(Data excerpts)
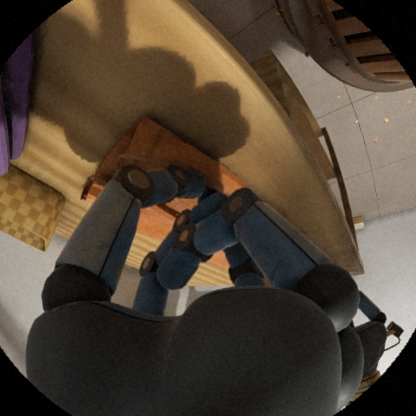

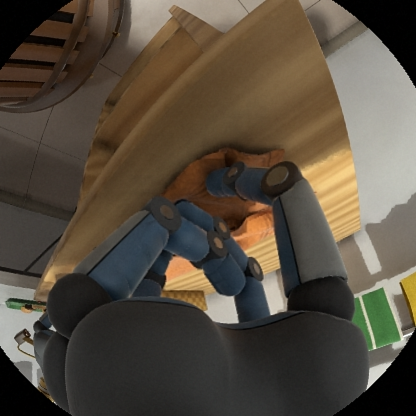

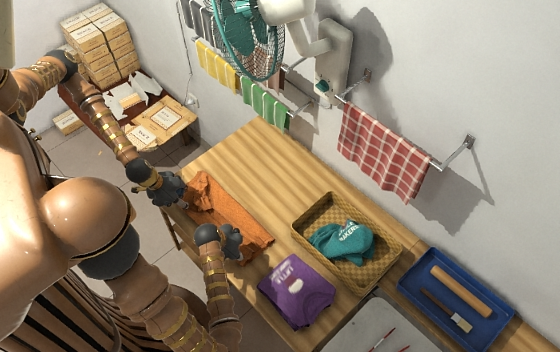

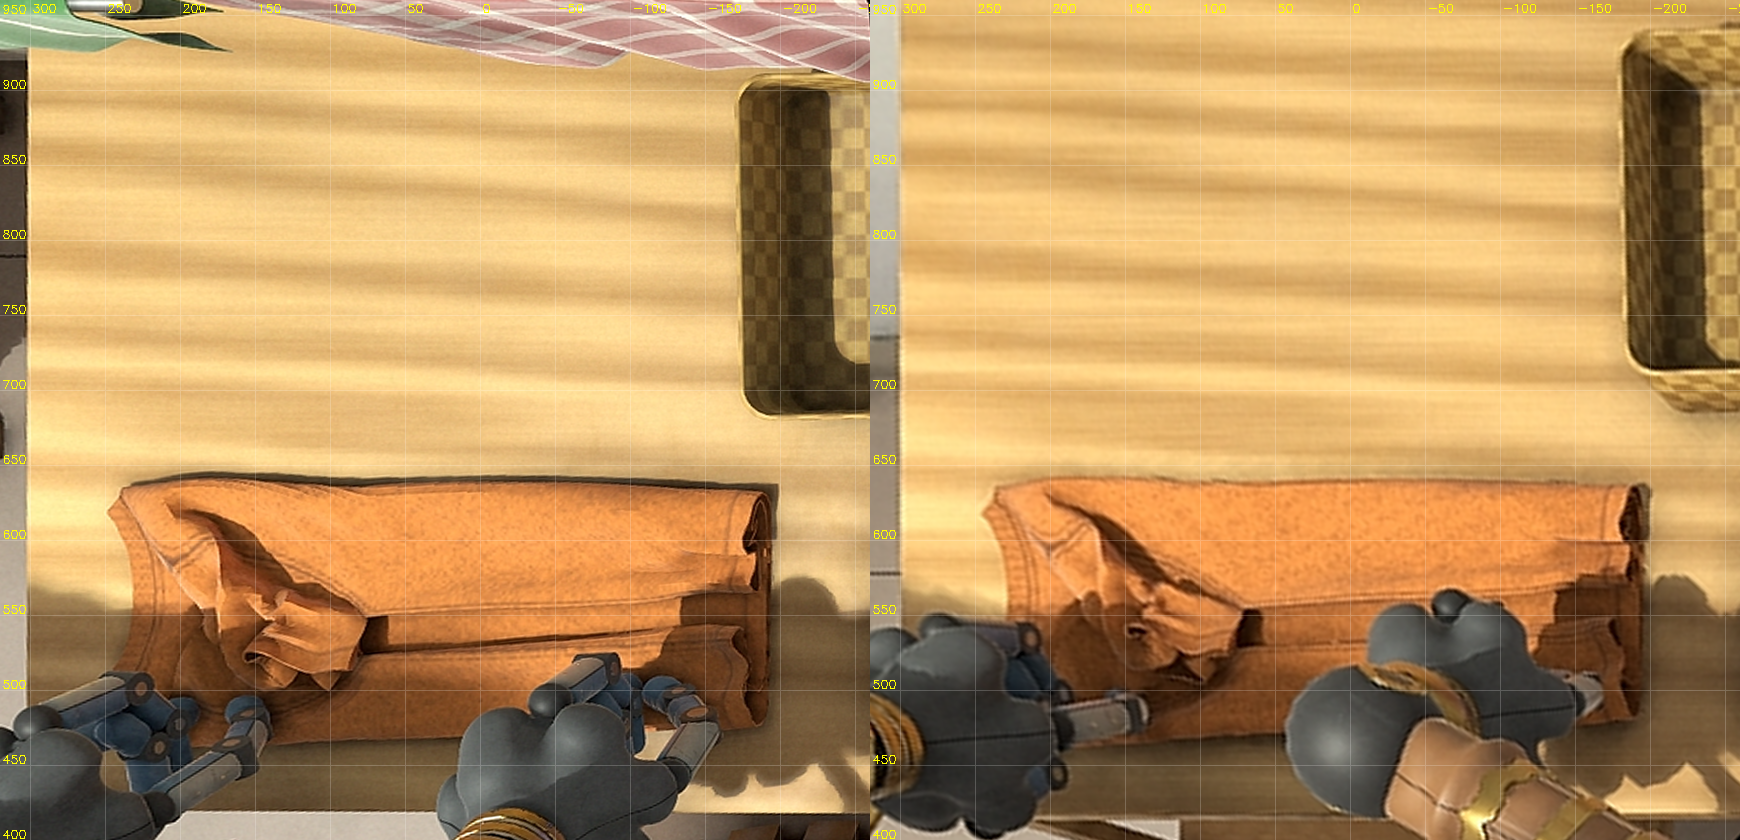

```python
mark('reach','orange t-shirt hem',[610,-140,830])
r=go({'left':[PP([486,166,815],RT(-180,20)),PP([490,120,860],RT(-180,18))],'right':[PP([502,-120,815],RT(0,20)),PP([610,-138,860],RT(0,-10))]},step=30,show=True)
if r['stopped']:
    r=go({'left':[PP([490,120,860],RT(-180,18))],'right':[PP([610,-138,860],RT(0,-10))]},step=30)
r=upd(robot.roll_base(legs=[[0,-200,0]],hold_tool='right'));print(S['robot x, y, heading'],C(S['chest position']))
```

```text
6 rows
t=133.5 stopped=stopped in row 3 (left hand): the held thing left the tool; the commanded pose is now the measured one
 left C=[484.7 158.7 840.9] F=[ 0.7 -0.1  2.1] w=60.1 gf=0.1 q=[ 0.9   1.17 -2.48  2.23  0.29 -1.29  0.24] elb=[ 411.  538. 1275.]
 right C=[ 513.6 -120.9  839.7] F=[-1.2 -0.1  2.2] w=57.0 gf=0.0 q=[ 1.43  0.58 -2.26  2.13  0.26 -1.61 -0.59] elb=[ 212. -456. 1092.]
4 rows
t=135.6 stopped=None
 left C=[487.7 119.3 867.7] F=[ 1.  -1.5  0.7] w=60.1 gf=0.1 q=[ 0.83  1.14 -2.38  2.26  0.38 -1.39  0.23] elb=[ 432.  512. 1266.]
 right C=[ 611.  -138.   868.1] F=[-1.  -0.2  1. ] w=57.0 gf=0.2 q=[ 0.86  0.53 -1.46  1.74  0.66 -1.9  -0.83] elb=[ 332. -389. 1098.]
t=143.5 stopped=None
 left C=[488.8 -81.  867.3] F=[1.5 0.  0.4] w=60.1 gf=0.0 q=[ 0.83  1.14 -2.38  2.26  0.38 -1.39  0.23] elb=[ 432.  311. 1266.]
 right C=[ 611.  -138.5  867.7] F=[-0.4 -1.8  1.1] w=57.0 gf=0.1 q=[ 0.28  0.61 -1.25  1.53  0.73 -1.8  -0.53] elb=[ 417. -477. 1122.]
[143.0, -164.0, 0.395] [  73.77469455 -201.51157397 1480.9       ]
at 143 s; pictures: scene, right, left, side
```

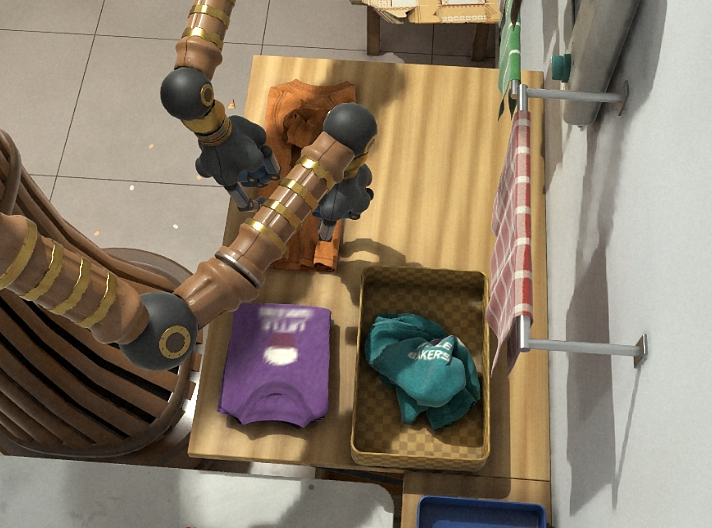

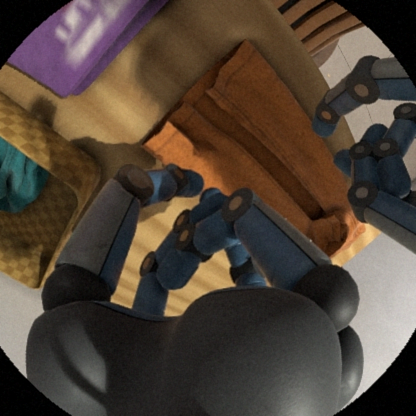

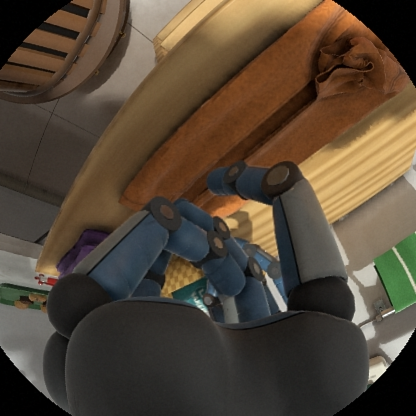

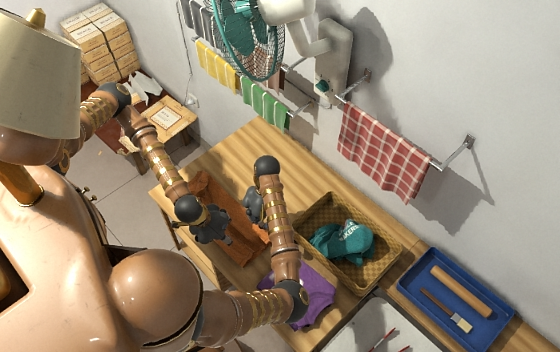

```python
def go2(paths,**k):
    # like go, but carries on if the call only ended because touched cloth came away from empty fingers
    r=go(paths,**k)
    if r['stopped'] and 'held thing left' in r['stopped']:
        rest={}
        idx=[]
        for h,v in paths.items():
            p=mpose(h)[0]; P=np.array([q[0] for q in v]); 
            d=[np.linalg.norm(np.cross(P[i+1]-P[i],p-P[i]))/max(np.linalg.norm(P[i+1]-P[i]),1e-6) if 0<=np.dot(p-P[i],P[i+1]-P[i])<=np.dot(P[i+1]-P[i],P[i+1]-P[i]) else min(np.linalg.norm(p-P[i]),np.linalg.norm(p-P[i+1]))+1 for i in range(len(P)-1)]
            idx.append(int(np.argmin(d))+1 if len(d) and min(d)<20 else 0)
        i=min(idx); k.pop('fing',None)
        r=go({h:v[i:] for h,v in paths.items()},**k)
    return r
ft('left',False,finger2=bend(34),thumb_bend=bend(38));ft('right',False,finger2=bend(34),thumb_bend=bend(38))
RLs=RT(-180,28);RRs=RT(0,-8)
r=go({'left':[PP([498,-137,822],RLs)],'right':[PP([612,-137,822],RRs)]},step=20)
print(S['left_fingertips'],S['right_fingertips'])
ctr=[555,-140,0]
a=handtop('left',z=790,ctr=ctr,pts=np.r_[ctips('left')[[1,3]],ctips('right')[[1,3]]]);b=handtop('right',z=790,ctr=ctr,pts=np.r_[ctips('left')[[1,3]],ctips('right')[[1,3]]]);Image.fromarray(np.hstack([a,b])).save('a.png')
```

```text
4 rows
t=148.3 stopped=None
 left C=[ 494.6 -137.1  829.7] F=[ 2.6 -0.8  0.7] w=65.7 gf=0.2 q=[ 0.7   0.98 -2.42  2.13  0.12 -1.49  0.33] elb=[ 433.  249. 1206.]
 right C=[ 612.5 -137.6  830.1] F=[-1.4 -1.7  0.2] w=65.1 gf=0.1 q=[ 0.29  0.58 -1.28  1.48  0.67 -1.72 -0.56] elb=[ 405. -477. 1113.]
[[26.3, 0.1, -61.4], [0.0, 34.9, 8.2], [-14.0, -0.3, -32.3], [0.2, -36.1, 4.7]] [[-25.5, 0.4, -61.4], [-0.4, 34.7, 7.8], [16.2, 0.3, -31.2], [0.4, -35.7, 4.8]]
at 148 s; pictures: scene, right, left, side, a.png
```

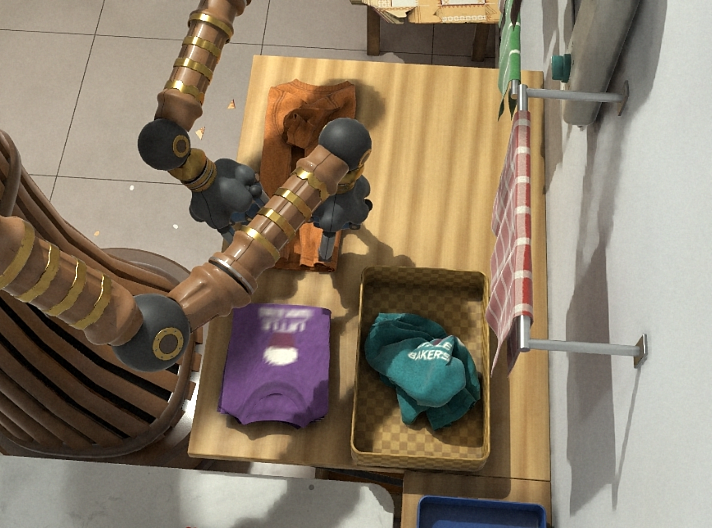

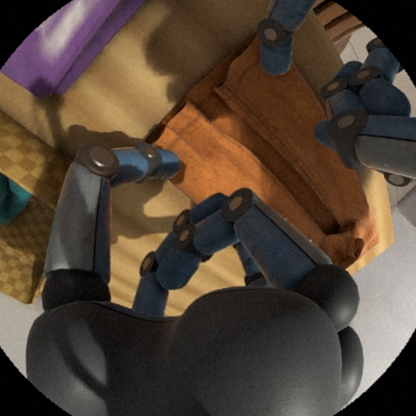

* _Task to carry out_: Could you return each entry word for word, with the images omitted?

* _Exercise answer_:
```python
mark('reach','orange t-shirt hem',[610,-140,830])
r=go({'left':[PP([486,166,815],RT(-180,20)),PP([490,120,860],RT(-180,18))],'right':[PP([502,-120,815],RT(0,20)),PP([610,-138,860],RT(0,-10))]},step=30,show=True)
if r['stopped']:
    r=go({'left':[PP([490,120,860],RT(-180,18))],'right':[PP([610,-138,860],RT(0,-10))]},step=30)
r=upd(robot.roll_base(legs=[[0,-200,0]],hold_tool='right'));print(S['robot x, y, heading'],C(S['chest position']))
```

```text
6 rows
t=133.5 stopped=stopped in row 3 (left hand): the held thing left the tool; the commanded pose is now the measured one
 left C=[484.7 158.7 840.9] F=[ 0.7 -0.1  2.1] w=60.1 gf=0.1 q=[ 0.9   1.17 -2.48  2.23  0.29 -1.29  0.24] elb=[ 411.  538. 1275.]
 right C=[ 513.6 -120.9  839.7] F=[-1.2 -0.1  2.2] w=57.0 gf=0.0 q=[ 1.43  0.58 -2.26  2.13  0.26 -1.61 -0.59] elb=[ 212. -456. 1092.]
4 rows
t=135.6 stopped=None
 left C=[487.7 119.3 867.7] F=[ 1.  -1.5  0.7] w=60.1 gf=0.1 q=[ 0.83  1.14 -2.38  2.26  0.38 -1.39  0.23] elb=[ 432.  512. 1266.]
 right C=[ 611.  -138.   868.1] F=[-1.  -0.2  1. ] w=57.0 gf=0.2 q=[ 0.86  0.53 -1.46  1.74  0.66 -1.9  -0.83] elb=[ 332. -389. 1098.]
t=143.5 stopped=None
 left C=[488.8 -81.  867.3] F=[1.5 0.  0.4] w=60.1 gf=0.0 q=[ 0.83  1.14 -2.38  2.26  0.38 -1.39  0.23] elb=[ 432.  311. 1266.]
 right C=[ 611.  -138.5  867.7] F=[-0.4 -1.8  1.1] w=57.0 gf=0.1 q=[ 0.28  0.61 -1.25  1.53  0.73 -1.8  -0.53] elb=[ 417. -477. 1122.]
[143.0, -164.0, 0.395] [  73.77469455 -201.51157397 1480.9       ]
at 143 s; pictures: scene, right, left, side
```





```python
def go2(paths,**k):
    # like go, but carries on if the call only ended because touched cloth came away from empty fingers
    r=go(paths,**k)
    if r['stopped'] and 'held thing left' in r['stopped']:
        rest={}
        idx=[]
        for h,v in paths.items():
            p=mpose(h)[0]; P=np.array([q[0] for q in v]); 
            d=[np.linalg.norm(np.cross(P[i+1]-P[i],p-P[i]))/max(np.linalg.norm(P[i+1]-P[i]),1e-6) if 0<=np.dot(p-P[i],P[i+1]-P[i])<=np.dot(P[i+1]-P[i],P[i+1]-P[i]) else min(np.linalg.norm(p-P[i]),np.linalg.norm(p-P[i+1]))+1 for i in range(len(P)-1)]
            idx.append(int(np.argmin(d))+1 if len(d) and min(d)<20 else 0)
        i=min(idx); k.pop('fing',None)
        r=go({h:v[i:] for h,v in paths.items()},**k)
    return r
ft('left',False,finger2=bend(34),thumb_bend=bend(38));ft('right',False,finger2=bend(34),thumb_bend=bend(38))
RLs=RT(-180,28);RRs=RT(0,-8)
r=go({'left':[PP([498,-137,822],RLs)],'right':[PP([612,-137,822],RRs)]},step=20)
print(S['left_fingertips'],S['right_fingertips'])
ctr=[555,-140,0]
a=handtop('left',z=790,ctr=ctr,pts=np.r_[ctips('left')[[1,3]],ctips('right')[[1,3]]]);b=handtop('right',z=790,ctr=ctr,pts=np.r_[ctips('left')[[1,3]],ctips('right')[[1,3]]]);Image.fromarray(np.hstack([a,b])).save('a.png')
```

```text
4 rows
t=148.3 stopped=None
 left C=[ 494.6 -137.1  829.7] F=[ 2.6 -0.8  0.7] w=65.7 gf=0.2 q=[ 0.7   0.98 -2.42  2.13  0.12 -1.49  0.33] elb=[ 433.  249. 1206.]
 right C=[ 612.5 -137.6  830.1] F=[-1.4 -1.7  0.2] w=65.1 gf=0.1 q=[ 0.29  0.58 -1.28  1.48  0.67 -1.72 -0.56] elb=[ 405. -477. 1113.]
[[26.3, 0.1, -61.4], [0.0, 34.9, 8.2], [-14.0, -0.3, -32.3], [0.2, -36.1, 4.7]] [[-25.5, 0.4, -61.4], [-0.4, 34.7, 7.8], [16.2, 0.3, -31.2], [0.4, -35.7, 4.8]]
at 148 s; pictures: scene, right, left, side, a.png
```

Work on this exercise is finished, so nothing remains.